It’s frustrating when things are “normal” yet you know they’re not “normal”!
My EMG/NCS was normal. My muscle enzymes are normal. All of my MRI’s (head, spine, thigh) have all been normal. Even my sleep study was normal.
Yet I have fine motor control/dexterity/muscle issues. All of these tests (with the exception of the sleep study) were done to find out the cause.
It’s not numbness or tingling like my Rheumatologist likes to describe it as (which is the reason he wanted me to have a skin biopsy), so it’s not small fiber neuropathy (both my neurologist and the neurologist that oversaw my muscle biopsy both agree me on that and we all decided not to do the skin biopsy because it would just come back normal).
It’s my pincer grasp and it’s when I move my fingers in a downward motion (like typing, gripping or pretty much any other time I try to use fine motor skills.
And it’s muscle weakness. Brushing my teeth or putting my hair in a ponytail should not feel like I just bench-pressed my max. I should not have difficulty stepping up onto a curb.
Yet all of the tests that they do, including numerous lab tests – some multiple times to double check, come back “normal.”
But this is most definitely not “normal.”
I’m only 37. Last year I participated in a weekly 75 minute stretch/strength/contemporary dance class with high school girls and could keep up. There’s no way I could do that now. Last fall I helped build a stone patio in our backyard that necessitated carrying 40 pound cement patio pavers from one side of my yard where they’d been piled to the patio location, drop it, check to see if it was level, and often pick it back up again, adjust the layer underneath and place it again. I simply could not have done that with the muscle weakness that I have now.
So not only is it not normal for my age – it’s not normal for ME. I’ve been stronger than this. I’ve been able to do things relatively recently that I can’t do now.
And that is exactly why it’s so very frustrating to hear the cheerful voice on the other end of the phone or at the computer in the exam room report to you “it’s all normal” in a tone that says “you should be so happy…it’s all normal, nothing to worry about…solves all your problems and you can now move one and not worry about that anymore.”
Having normal results come back doesn’t stop the symptoms. If my muscle biopsy comes back (in 4-8 weeks…ugh!) “normal,” it won’t mean that my muscles will hear those results and decide to go back to the way they were.
Instead, it means that there’s more self-doubt (“Am I really experiencing these things the way I think I am?” “Am I communicating them effectively to my doctors?” “Am I asking for help from the right people?”), and more lack of evidence for the insurance companies (which my Rheumatologist is obviously waiting for before ordering the new treatment that he’s been talking about since October and waiting to order this whole time as one test led to another) and, maybe most frustratingly, more doctors saying “well, you shouldn’t be feeling that way according to all these test results.”
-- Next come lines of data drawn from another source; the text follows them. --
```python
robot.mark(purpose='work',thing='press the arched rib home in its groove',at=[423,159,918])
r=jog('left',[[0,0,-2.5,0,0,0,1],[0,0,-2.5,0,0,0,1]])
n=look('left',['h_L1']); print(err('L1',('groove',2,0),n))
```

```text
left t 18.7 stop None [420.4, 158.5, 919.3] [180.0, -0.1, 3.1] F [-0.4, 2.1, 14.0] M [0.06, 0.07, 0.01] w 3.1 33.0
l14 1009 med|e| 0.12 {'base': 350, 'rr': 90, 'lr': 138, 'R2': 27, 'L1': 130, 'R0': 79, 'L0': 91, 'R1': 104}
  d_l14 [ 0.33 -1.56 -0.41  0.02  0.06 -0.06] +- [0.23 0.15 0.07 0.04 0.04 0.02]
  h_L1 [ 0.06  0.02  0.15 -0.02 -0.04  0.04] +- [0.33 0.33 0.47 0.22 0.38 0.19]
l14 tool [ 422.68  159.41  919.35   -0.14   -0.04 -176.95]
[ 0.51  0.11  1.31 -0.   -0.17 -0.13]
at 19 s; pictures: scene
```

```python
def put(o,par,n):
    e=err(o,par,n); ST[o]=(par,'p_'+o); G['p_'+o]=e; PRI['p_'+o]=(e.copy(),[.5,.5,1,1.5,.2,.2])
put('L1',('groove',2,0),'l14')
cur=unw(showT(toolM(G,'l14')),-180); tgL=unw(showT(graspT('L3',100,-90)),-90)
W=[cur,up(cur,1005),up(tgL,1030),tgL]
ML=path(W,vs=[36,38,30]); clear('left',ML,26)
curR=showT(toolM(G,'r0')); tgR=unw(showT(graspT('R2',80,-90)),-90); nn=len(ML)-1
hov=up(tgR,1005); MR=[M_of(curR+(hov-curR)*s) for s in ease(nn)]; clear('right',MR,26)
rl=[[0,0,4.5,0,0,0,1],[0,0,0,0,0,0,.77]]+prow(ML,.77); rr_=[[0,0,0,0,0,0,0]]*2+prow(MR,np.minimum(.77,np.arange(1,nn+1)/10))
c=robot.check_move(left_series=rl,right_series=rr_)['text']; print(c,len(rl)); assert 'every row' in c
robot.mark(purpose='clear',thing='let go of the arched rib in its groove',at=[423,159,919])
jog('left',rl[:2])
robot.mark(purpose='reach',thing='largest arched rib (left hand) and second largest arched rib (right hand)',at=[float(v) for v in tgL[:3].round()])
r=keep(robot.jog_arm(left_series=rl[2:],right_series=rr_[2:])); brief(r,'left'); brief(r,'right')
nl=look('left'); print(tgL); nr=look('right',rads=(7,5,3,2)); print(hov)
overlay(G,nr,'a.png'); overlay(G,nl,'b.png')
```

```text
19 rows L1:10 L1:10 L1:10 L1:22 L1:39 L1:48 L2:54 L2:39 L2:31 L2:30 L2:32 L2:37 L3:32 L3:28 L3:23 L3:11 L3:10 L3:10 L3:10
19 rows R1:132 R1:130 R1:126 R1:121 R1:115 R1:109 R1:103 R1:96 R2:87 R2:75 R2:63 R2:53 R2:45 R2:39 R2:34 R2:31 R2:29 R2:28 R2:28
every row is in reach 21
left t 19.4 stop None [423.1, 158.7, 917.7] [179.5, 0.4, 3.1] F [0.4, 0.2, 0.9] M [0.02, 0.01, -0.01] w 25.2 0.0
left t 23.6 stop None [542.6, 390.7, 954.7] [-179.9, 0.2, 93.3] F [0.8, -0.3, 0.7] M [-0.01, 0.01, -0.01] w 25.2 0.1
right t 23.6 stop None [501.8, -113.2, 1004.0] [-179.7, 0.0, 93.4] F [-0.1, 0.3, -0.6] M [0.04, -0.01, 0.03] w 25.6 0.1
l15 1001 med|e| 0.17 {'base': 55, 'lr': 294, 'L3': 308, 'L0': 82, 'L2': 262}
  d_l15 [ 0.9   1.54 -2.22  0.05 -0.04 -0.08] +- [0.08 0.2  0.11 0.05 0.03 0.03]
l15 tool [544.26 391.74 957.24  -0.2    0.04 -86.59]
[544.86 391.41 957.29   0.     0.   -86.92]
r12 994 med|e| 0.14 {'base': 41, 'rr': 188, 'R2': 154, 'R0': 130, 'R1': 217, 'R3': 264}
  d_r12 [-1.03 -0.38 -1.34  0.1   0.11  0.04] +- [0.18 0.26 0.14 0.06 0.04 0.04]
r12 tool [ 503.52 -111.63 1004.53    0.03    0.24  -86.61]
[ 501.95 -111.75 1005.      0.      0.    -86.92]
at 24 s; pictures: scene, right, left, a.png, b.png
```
It’s not that I WANT anything to be wrong with me…I’d love to be healthy and normal and go about my life. But something is going on (even the Rheumatologist was quick to point that out the last time he gave me a “normal” lab report and I explained how obviously I wasn’t “normal” – my sed rate and antibodies prove that autoimmune disease are happening in my body, so I know he knows that something IS going on at least), and if something is going on, I just want to know what the heck it is!